A new study has found that the market for wearables continues to expand, but the conditions shaping the growth are changing.
Notably, according to the latest Global Wearables Market Outlook report from the UK-based Futuresource Consulting, smart glasses and smart rings are beginning to carry “real strategic weight.” Earlier this year, we wrote about the firm’s study on car audio listening.
Several of the smart glass wearables, for example, include built-in wireless audio, positioned as not just eyewear, but headphones and personal voice assistants.
Advances in on-device AI, sensor fusion and next-generation chip platforms are giving wearables more autonomy and more relevance throughout the day, according to the new study.
In all, the firm forecasts approximately 229 million shipments worldwide this year, a 5.1% increase from 2025.
Retail value is expected to increase at a 6% clip, resulting in a generation of $57 billion.
Smartwatches continue to hold the high ground, according to the report, with approximately 93 million shipped last year and further growth expected. Their position rests on a mix of health tracking, connectivity and ecosystem value, the report said, particularly in North America and Europe.
“What has changed is that the smartwatch category is no longer carrying the whole market on its own,” Futuresource said. Now, the wearables growth is being shared more widely, it said, and with that comes a more fragmented landscape.
Smart glasses shipments rose to approximately 6 million units in 2025, with Futuresource forecasting expansion through to 2030 as improvements in AI, voice control and component footprint size continue.

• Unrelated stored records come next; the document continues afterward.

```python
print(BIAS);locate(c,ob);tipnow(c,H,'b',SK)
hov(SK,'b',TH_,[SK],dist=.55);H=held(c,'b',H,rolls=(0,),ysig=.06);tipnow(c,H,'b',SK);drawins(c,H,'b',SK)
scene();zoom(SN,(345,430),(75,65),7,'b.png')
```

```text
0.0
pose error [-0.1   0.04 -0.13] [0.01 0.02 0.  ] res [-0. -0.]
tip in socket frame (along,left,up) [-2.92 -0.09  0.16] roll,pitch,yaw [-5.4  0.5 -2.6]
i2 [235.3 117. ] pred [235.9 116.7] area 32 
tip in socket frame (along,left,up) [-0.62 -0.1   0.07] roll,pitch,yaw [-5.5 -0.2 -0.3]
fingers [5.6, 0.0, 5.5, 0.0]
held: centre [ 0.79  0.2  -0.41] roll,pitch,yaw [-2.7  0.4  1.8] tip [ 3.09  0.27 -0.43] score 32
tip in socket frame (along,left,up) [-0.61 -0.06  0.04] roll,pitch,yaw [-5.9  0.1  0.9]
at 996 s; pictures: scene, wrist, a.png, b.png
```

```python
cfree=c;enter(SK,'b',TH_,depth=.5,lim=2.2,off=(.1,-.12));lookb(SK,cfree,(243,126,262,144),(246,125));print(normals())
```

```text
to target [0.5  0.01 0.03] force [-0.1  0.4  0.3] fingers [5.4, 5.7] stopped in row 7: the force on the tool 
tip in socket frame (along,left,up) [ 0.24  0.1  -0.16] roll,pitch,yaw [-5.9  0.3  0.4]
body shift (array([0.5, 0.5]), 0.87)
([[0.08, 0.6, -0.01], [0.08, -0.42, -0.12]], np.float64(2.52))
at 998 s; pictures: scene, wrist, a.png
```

Meanwhile, smart rings reached about 4 million units in 2025 and are building traction through health tracking with relevance in sleep, stress and women’s health.
The report points to a wearables market increasingly shaped by “connected-device ecosystems,” where watches, glasses, rings and smartphones all work together as part of a broader digital environment.
But not every segment is keeping pace, the report said. Activity trackers continue to contract, with Futuresource forecasting an 8.9% drop in volume CAGR through to 2030.
The decline is a clear signal, according to Futuresource, that simpler hardware is losing ground when it can’t justify its place “through richer features or stronger ecosystem relevance.”
Futuresource Consulting said it has operated for approximately 35 years as a market research and consultancy firm.